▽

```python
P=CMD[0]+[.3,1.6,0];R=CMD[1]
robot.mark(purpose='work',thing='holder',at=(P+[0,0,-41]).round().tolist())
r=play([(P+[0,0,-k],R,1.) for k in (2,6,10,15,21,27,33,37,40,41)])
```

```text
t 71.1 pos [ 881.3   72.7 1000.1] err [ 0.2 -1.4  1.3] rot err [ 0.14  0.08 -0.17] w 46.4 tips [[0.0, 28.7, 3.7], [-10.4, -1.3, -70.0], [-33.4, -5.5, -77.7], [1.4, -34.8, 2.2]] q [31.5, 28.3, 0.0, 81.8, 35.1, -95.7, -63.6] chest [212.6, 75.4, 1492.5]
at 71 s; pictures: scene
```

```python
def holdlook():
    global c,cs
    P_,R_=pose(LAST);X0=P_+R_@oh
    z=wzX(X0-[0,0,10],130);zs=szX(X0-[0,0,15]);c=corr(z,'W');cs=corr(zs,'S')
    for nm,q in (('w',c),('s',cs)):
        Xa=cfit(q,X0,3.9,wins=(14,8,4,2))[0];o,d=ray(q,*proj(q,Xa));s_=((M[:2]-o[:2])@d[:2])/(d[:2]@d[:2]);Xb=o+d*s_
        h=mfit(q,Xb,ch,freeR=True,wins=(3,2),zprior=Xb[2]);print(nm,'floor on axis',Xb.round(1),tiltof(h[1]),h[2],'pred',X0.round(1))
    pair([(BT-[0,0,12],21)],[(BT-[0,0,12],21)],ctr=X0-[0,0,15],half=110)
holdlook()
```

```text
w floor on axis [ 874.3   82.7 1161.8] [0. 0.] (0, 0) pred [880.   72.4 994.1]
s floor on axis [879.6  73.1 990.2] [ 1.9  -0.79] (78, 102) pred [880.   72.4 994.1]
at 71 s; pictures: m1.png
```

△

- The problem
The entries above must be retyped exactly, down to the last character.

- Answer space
```python
P=CMD[0]+[.3,1.6,0];R=CMD[1]
robot.mark(purpose='work',thing='holder',at=(P+[0,0,-41]).round().tolist())
r=play([(P+[0,0,-k],R,1.) for k in (2,6,10,15,21,27,33,37,40,41)])
```

```text
t 71.1 pos [ 881.3   72.7 1000.1] err [ 0.2 -1.4  1.3] rot err [ 0.14  0.08 -0.17] w 46.4 tips [[0.0, 28.7, 3.7], [-10.4, -1.3, -70.0], [-33.4, -5.5, -77.7], [1.4, -34.8, 2.2]] q [31.5, 28.3, 0.0, 81.8, 35.1, -95.7, -63.6] chest [212.6, 75.4, 1492.5]
at 71 s; pictures: scene
```

```python
def holdlook():
    global c,cs
    P_,R_=pose(LAST);X0=P_+R_@oh
    z=wzX(X0-[0,0,10],130);zs=szX(X0-[0,0,15]);c=corr(z,'W');cs=corr(zs,'S')
    for nm,q in (('w',c),('s',cs)):
        Xa=cfit(q,X0,3.9,wins=(14,8,4,2))[0];o,d=ray(q,*proj(q,Xa));s_=((M[:2]-o[:2])@d[:2])/(d[:2]@d[:2]);Xb=o+d*s_
        h=mfit(q,Xb,ch,freeR=True,wins=(3,2),zprior=Xb[2]);print(nm,'floor on axis',Xb.round(1),tiltof(h[1]),h[2],'pred',X0.round(1))
    pair([(BT-[0,0,12],21)],[(BT-[0,0,12],21)],ctr=X0-[0,0,15],half=110)
holdlook()
```

```text
w floor on axis [ 874.3   82.7 1161.8] [0. 0.] (0, 0) pred [880.   72.4 994.1]
s floor on axis [879.6  73.1 990.2] [ 1.9  -0.79] (78, 102) pred [880.   72.4 994.1]
at 71 s; pictures: m1.png
```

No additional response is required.